The Policy Status Quo Is Very Powerful

Democracies strongly preserve status quo policies even when they no longer make sense and are unpopular. The paper below theorizes that policies that were previously the subject to decisive, close political fights stay that way after they are decided because people stop caring about those issues enough to change them after they are resolved.
Policy choices sometimes appear stubbornly persistent, even when they become politically unpopular or economically damaging. This paper offers the first systematic empirical evidence of how persistent policy choices are, defined as whether an electorate’s or legislature’s decisions affect whether a policy is in place decades later. 
I create a new dataset that tracks the historical record of more than 800 state policies that were the subjects of close referendums in U.S. states since 1900. In a regression discontinuity design, I estimate that passing a referendum increases the chance a policy is operative 20, 40, or even 100 years later by over 40 percentage points. 
I collect additional data on U.S. Congressional legislation and international referendums and use existing data on state legislation to document similar policy persistence for a range of institutional environments, cultures, and topics. 
I develop a theoretical model to distinguish between possible causes of persistence and present evidence that persistence arises because policies’ salience declines in the aftermath of referendums. The results indicate that many policies are persistently in place—or not—for reasons unrelated to the electorate’s current preferences.

There is some irony in this result.

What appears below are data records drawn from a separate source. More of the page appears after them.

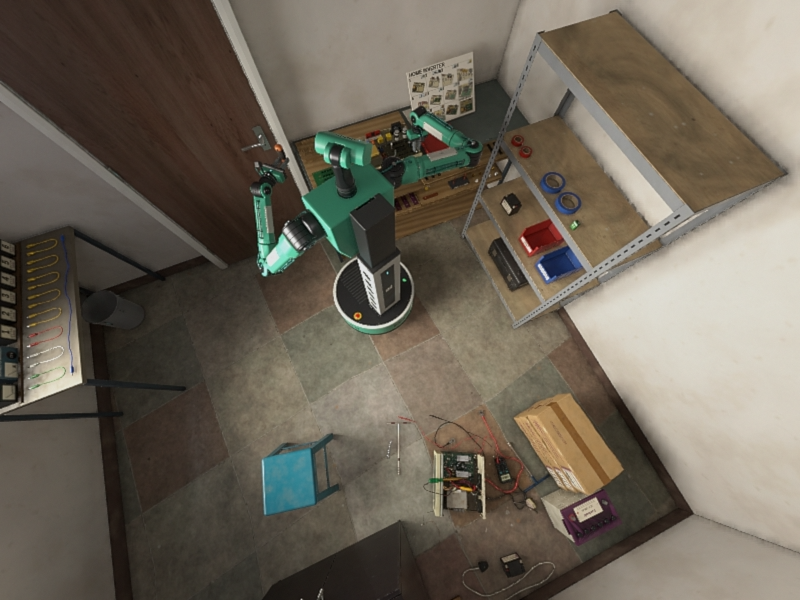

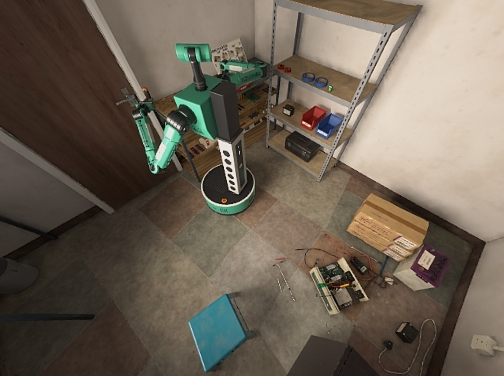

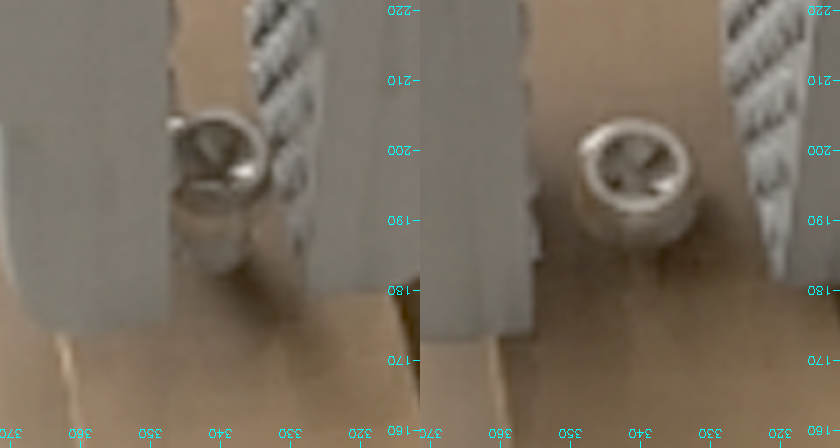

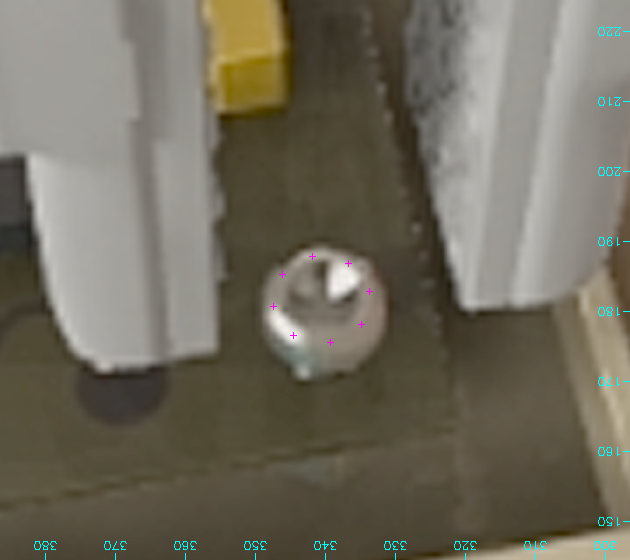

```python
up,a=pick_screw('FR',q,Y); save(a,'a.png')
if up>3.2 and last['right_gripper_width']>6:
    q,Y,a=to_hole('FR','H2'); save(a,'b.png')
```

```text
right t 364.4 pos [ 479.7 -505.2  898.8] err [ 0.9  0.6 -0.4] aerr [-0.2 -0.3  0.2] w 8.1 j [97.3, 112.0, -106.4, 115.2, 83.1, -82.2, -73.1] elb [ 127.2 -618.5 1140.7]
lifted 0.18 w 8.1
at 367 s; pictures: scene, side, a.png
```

One of the major reasons for opposition to democracy in the transition from monarchy, and for opposition to direct democracy, in particular, was the fear that this would led to frequent, radical policy changes as the public's mood shifted from election to election. It turns out that they had nothing to be afraid of on that score.

This empirical result also bodes well for the future of abortion rights in the United States now that Dobbs has overturned Roe v. Wade.

Red states like Kansas and Ohio have backed abortion rights in state referendums (Ohio passed a state constitutional right to abortion with almost 57% of the vote yesterday.) And, this academic study shows that those referendum decisions are likely to endure.

Image from the New York Times.


Image from the Washington Post.

Notably, and surprisingly, these massive regional abortion restrictions have not greatly impacted the number of abortions carried out nationally, as people have used abortion pills and travelled to other states to obtain abortions.